Big Sky regular season co–champions
- Conference: Big Sky Conference
- Record: 21–11 (9–5 Big Sky)
- Head coach: Neil McCarthy (1st season);
- Home arena: Wildcat Gym

= 1975–76 Weber State Wildcats men's basketball team =

American college basketball season

The 1975–76 Weber State Wildcats men's basketball team represented Weber State College during the 1975–76 NCAA Division I basketball season. Members of the Big Sky Conference, the Wildcats were led by first-year head coach Neil McCarthy and played their home games on campus at Wildcat Gym in Ogden, Utah. They were 20–10 overall in the regular season and 9–5 in conference play.

This was McCarthy's first full season as head coach; he had been promoted in the middle of the previous season, following the sudden resignation of Gene Visscher in late January.

The Wildcats were regular season co-champions with Idaho State and Boise State, and the league champion hosted the new conference tournament. The seeding of the three co-champions for the four-team bracket was done by a random draw in late February, conducted via a Saturday night conference telephone call by commissioner John Roning from Moscow, Idaho.

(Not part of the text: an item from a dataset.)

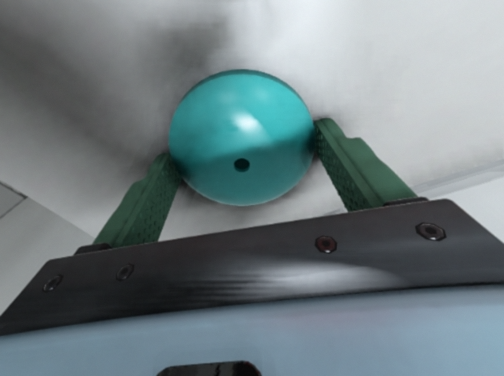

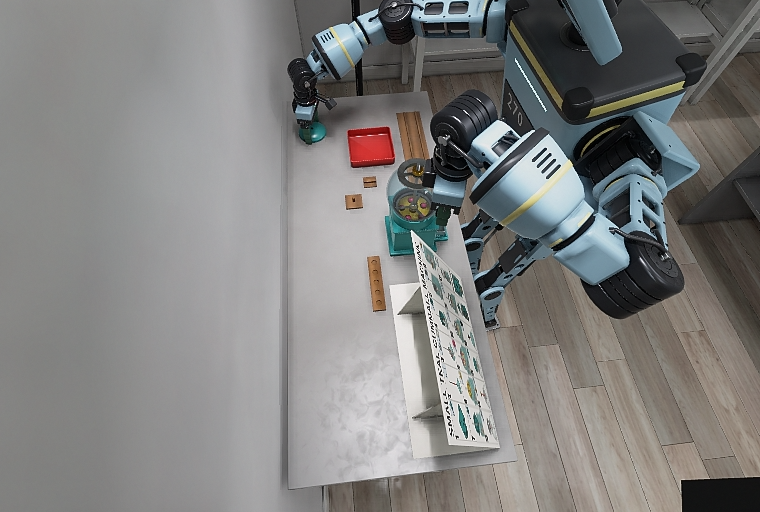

Weber was drawn as the top seed, which included the right to host at Wildcat Gym in Ogden. At this time, both Weber and Boise still played in small gymnasiums, while ISU's Minidome had more than double the seating capacity of the others.

The Wildcats defeated fourth-seeded Northern Arizona in the semifinal, but lost to Boise State in the final in double overtime.

For the third consecutive year, senior forward Jimmie Watts was named to the all-conference team, this time as a unanimous choice. Senior center Al DeWitt was on the second team, and senior forward Paul Marigney was honorable mention.

==Postseason results==

| Date time, TV | Opponent | Result | Record | Site (attendance) city, state |
Big Sky tournament
| Fri, March 5 7:00 pm | Northern Arizona Semifinal | W 63–58 | 21–10 | Wildcat Gym (4,411) Ogden, Utah |
| Sat, March 6 8:00 pm | Boise State Final | L 70–77 ^{2OT} | 21–11 | Wildcat Gym (4,679) Ogden, Utah |
*Non-conference game. ^{#}Rankings from AP poll. (#) Tournament seedings in parentheses. All times are in Mountain time.